Olhei e para minha maior surpresa, era uma árvore. Era estranho porque: primeiro uma árvore falando e eu entendendo; e segundo, tudo ao redor era seco, parecia deserto e aquela árvore estava ali: verde, cheia de frutos, e parecia não sofrer com o ambiente ao seu redor. Perguntei:

— Você?

— Qual o problema, nunca viu uma árvore?

— Ver já vi e derrubei várias, mas nenhuma que falasse.

— Pois é, eu falo. Não queria, mas repito, venha para junto de mim, fique aqui na minha sombra, saia daí, pois o sol vai acabar te trazendo problemas.

Realmente estava muito quente, o calor do sol penetrava a minha pele e ardia muito. Fui. Chegando debaixo, falou novamente:

— Se quiseres pode comer um dos meus frutos. A muito tempo ninguém os come. Eles caem, não apodrecem, secam; as sementes não germinam por falta d’água.

— Que triste é a sua vida — Falei.

— É triste, derrubaram todas as minhas companheiras....

A árvore chorou.

— Quem? — Quis saber.

— Eles vieram e levaram tudo. Destruíram felizes dizendo que iriam ficar ricos. Foram os da sua espécie, os humanos.

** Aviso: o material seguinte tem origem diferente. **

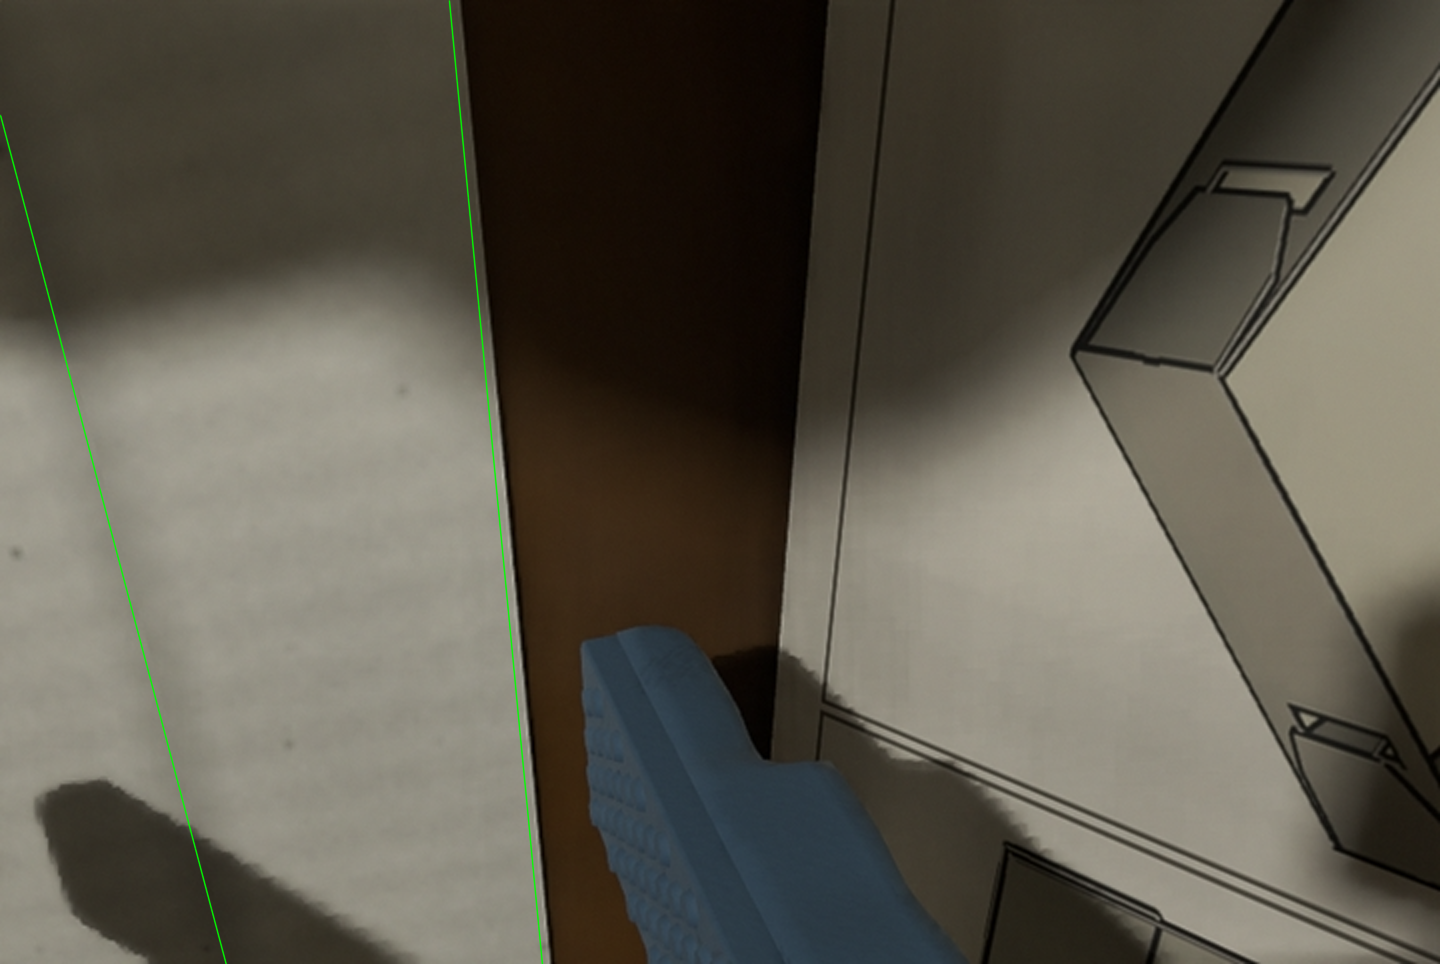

— E o que aconteceu com eles?

— Quando destruíram tudo, os rios secaram. Ali onde você estava passava um rio. Acharam que ficariam ricos com tanto dinheiro. Ganharam muito dinheiro é verdade. Mas minhas companheiras fizeram um protesto, greve de fome. Não davam mais frutos, deixavam as folhas caírem, e aí não tinham mais sombras. Depois, elas entraram em um tristeza profunda, isso tudo somado a falta de água, pois os rios e igarapés secaram. Minhas companheiras não resistiram. Foram morrendo uma a uma. Com a morte delas, o rio que lutava para ficar vivo, também morreu. Mas prometeu que com a sua morte, ficaria me saciando das profundezas da terra. Por isso, consegui resisti, estou verde e dou fruto. Pois ainda, alguns animais que não tem culpa me procuram em busca de abrigo e alimento. Vi que você é diferente dos outros humanos, aliás faz décadas que por aqui não passa nenhum. Grande parte dos humanos morreram. Morreram de sede, pois dinheiro não produz água, a vegetação sim; morreram de fome, dinheiro não dá comida, árvores sim. Outros ainda o sol os torrou.

— Que lamentável desgraça! — Falei depois de ficar pensando sobre como devia ser aquele lugar.

A árvore ficou em silêncio por alguns minutos. Percebi a profunda tristeza que ela estava. Peguei um fruto dela, na verdade não conhecia aquela árvore. Não sei se era uma mangueira, castanheira, jaqueira. Não lembro. Mas tinha um fruto saboroso. Depois de comer, fiquei com sede. Ela percebeu:

— Fure bem aí onde está a sua mão. Devagar para não doer. Depois sugue.

Eu estava apoiando minha mão nela. Como estava com muita sede, não duvidei. Peguei um graveto que deveria ser até dela mesma. Furei. Coloquei a boca e chupei. Saiu um aguá fresca, uma delícia.

— Você não ficará aqui para sempre, precisa partir. Vá.

— Para onde, se é tudo deserto e nem sei onde estou.

— Sabe sim. Você está onde sempre esteve. No seu lugar.

Quando ela disse isso senti uma coisa gelada tocando em mim. Apertava a minha barriga e me sacudia. Era meu irmão me chamando para ir para a roça.

E partir daquele dia comecei a ouvir o gemido das árvores quando lhe aplicava um golpe de foice. Disse a meu pai que não queria mais ir trabalhar na roça, pois causava sofrimento as árvores. Bem, o resultado você deve saber. Fui chamado de preguiçoso, doido e levava uma surra quando não ia fazer a derrubada. O que esse povo que diz que sou louco não entende é que eu converso com as árvores, não elas comigo. Mas não precisa que elas falem comigo, se alguém me corta sinto dor, assim como elas.

Depois de adulto fiz uma promessa a todas as árvores: fazer um santuário só para elas. Consegui essas terras onde tenho minha chácara, aliás, minha não, nossa. Todos os lugares são delas. Quando preciso de uma, sempre converso antes e explico o motivo e o que preciso e somente com o aval delas é que a utiliza. Sinto muito não poder informar onde fica a chácara, sinto-me mais protegido aqui e assim no anonimato.